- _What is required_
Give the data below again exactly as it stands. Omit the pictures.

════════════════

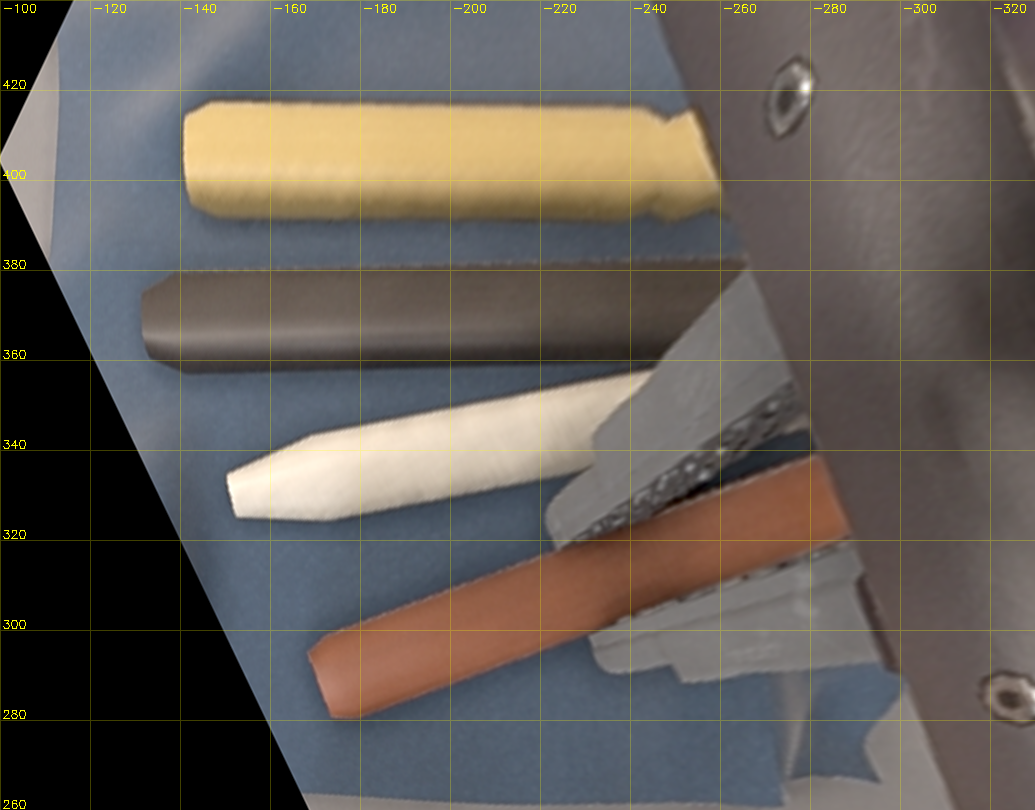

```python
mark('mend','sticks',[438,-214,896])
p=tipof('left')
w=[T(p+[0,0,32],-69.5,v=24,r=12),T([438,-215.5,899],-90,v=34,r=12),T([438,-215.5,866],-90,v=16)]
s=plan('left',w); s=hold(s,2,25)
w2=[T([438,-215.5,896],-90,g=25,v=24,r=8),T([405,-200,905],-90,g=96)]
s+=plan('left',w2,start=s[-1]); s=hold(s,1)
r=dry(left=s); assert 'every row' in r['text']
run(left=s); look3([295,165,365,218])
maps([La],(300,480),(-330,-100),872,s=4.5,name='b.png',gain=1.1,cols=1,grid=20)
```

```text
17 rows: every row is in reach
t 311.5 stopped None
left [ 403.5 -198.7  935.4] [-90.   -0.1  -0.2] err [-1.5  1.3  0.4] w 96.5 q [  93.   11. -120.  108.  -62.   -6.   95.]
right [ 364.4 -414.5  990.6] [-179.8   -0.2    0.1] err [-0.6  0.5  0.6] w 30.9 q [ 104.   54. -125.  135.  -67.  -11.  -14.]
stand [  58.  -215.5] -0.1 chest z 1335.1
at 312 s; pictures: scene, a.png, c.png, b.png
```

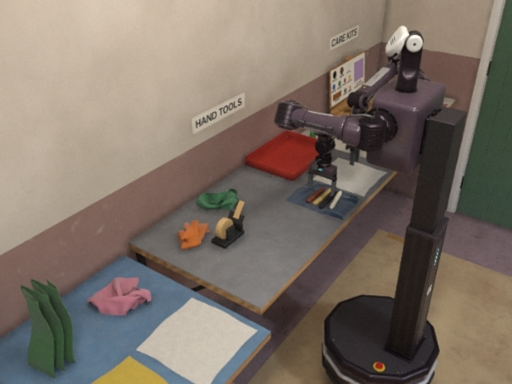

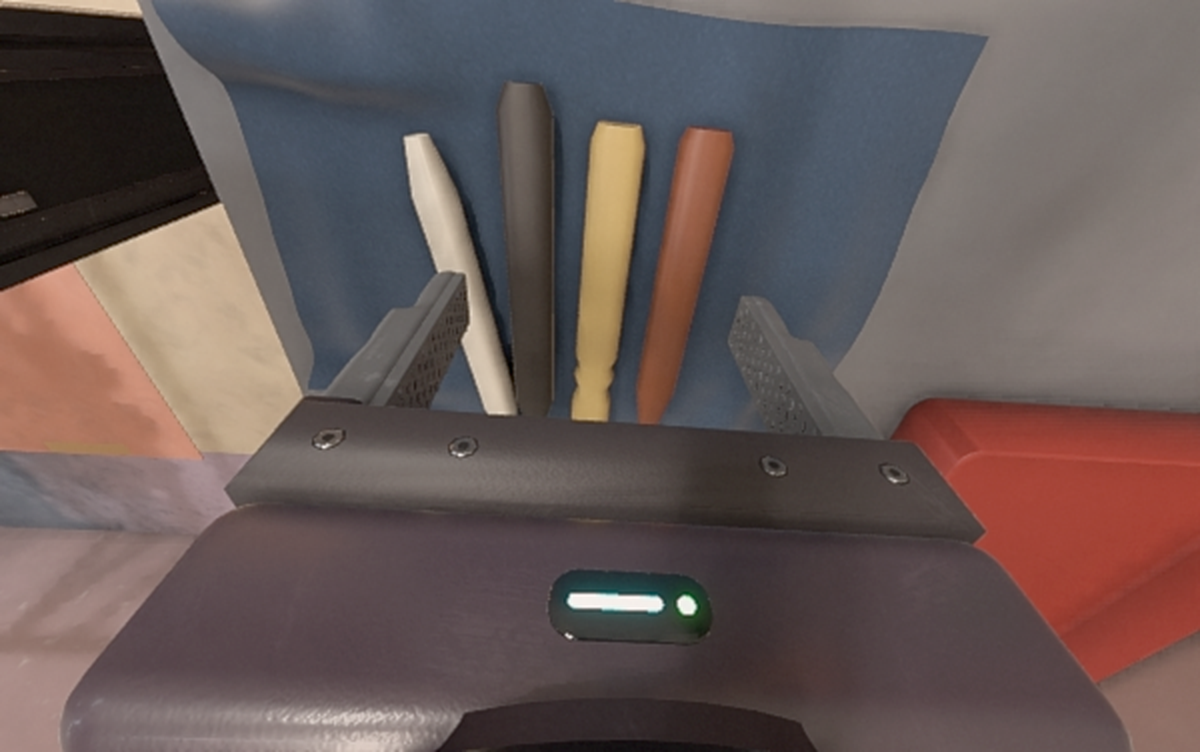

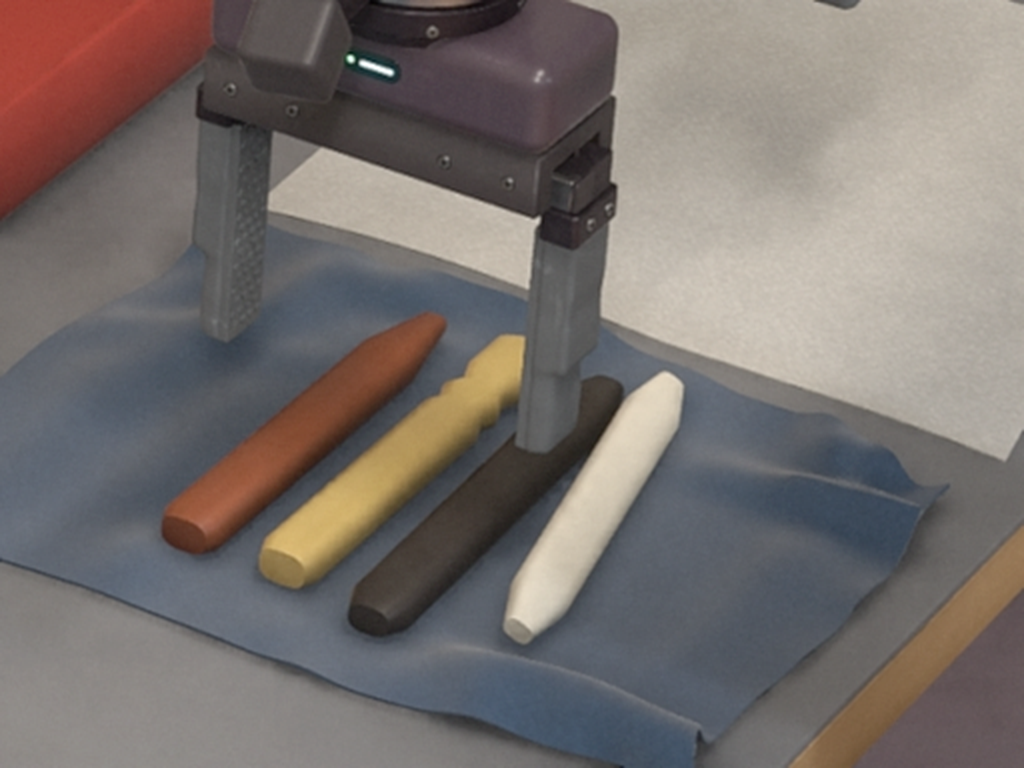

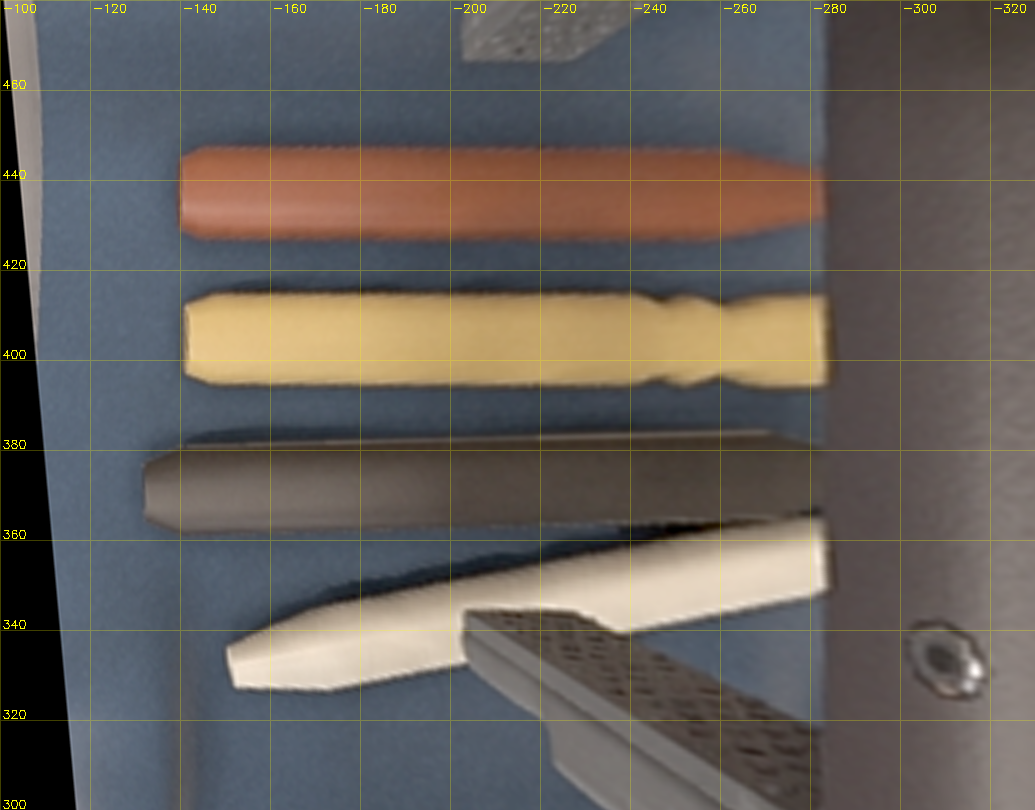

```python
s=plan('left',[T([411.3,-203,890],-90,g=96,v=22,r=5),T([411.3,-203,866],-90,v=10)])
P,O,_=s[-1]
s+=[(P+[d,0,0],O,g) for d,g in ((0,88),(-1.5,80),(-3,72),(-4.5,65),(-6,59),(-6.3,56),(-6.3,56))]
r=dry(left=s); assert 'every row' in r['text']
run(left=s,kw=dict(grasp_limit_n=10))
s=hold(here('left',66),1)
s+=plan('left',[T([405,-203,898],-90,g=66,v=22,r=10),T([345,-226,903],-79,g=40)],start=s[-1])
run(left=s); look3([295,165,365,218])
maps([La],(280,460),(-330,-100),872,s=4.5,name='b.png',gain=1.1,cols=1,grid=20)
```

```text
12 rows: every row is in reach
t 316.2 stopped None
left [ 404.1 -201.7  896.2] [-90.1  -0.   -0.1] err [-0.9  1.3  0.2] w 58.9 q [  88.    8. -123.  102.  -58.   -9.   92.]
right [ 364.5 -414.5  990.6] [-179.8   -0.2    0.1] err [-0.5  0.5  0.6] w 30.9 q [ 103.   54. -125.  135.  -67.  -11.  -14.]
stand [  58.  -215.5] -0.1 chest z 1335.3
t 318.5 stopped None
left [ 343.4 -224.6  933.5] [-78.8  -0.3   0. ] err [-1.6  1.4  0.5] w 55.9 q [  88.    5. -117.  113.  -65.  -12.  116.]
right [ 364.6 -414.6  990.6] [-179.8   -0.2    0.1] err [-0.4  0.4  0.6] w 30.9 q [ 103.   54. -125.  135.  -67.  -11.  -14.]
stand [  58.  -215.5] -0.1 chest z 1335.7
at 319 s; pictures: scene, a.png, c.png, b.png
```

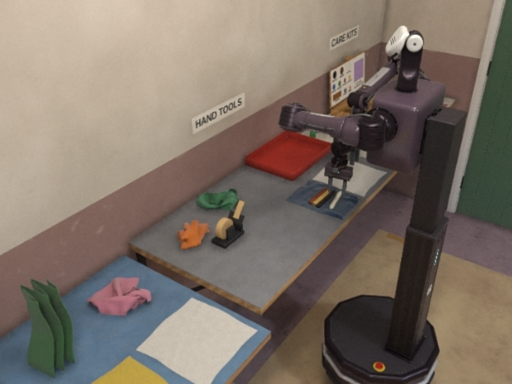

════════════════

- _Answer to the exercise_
```python
mark('mend','sticks',[438,-214,896])
p=tipof('left')
w=[T(p+[0,0,32],-69.5,v=24,r=12),T([438,-215.5,899],-90,v=34,r=12),T([438,-215.5,866],-90,v=16)]
s=plan('left',w); s=hold(s,2,25)
w2=[T([438,-215.5,896],-90,g=25,v=24,r=8),T([405,-200,905],-90,g=96)]
s+=plan('left',w2,start=s[-1]); s=hold(s,1)
r=dry(left=s); assert 'every row' in r['text']
run(left=s); look3([295,165,365,218])
maps([La],(300,480),(-330,-100),872,s=4.5,name='b.png',gain=1.1,cols=1,grid=20)
```

```text
17 rows: every row is in reach
t 311.5 stopped None
left [ 403.5 -198.7  935.4] [-90.   -0.1  -0.2] err [-1.5  1.3  0.4] w 96.5 q [  93.   11. -120.  108.  -62.   -6.   95.]
right [ 364.4 -414.5  990.6] [-179.8   -0.2    0.1] err [-0.6  0.5  0.6] w 30.9 q [ 104.   54. -125.  135.  -67.  -11.  -14.]
stand [  58.  -215.5] -0.1 chest z 1335.1
at 312 s; pictures: scene, a.png, c.png, b.png
```





```python
s=plan('left',[T([411.3,-203,890],-90,g=96,v=22,r=5),T([411.3,-203,866],-90,v=10)])
P,O,_=s[-1]
s+=[(P+[d,0,0],O,g) for d,g in ((0,88),(-1.5,80),(-3,72),(-4.5,65),(-6,59),(-6.3,56),(-6.3,56))]
r=dry(left=s); assert 'every row' in r['text']
run(left=s,kw=dict(grasp_limit_n=10))
s=hold(here('left',66),1)
s+=plan('left',[T([405,-203,898],-90,g=66,v=22,r=10),T([345,-226,903],-79,g=40)],start=s[-1])
run(left=s); look3([295,165,365,218])
maps([La],(280,460),(-330,-100),872,s=4.5,name='b.png',gain=1.1,cols=1,grid=20)
```

```text
12 rows: every row is in reach
t 316.2 stopped None
left [ 404.1 -201.7  896.2] [-90.1  -0.   -0.1] err [-0.9  1.3  0.2] w 58.9 q [  88.    8. -123.  102.  -58.   -9.   92.]
right [ 364.5 -414.5  990.6] [-179.8   -0.2    0.1] err [-0.5  0.5  0.6] w 30.9 q [ 103.   54. -125.  135.  -67.  -11.  -14.]
stand [  58.  -215.5] -0.1 chest z 1335.3
t 318.5 stopped None
left [ 343.4 -224.6  933.5] [-78.8  -0.3   0. ] err [-1.6  1.4  0.5] w 55.9 q [  88.    5. -117.  113.  -65.  -12.  116.]
right [ 364.6 -414.6  990.6] [-179.8   -0.2    0.1] err [-0.4  0.4  0.6] w 30.9 q [ 103.   54. -125.  135.  -67.  -11.  -14.]
stand [  58.  -215.5] -0.1 chest z 1335.7
at 319 s; pictures: scene, a.png, c.png, b.png
```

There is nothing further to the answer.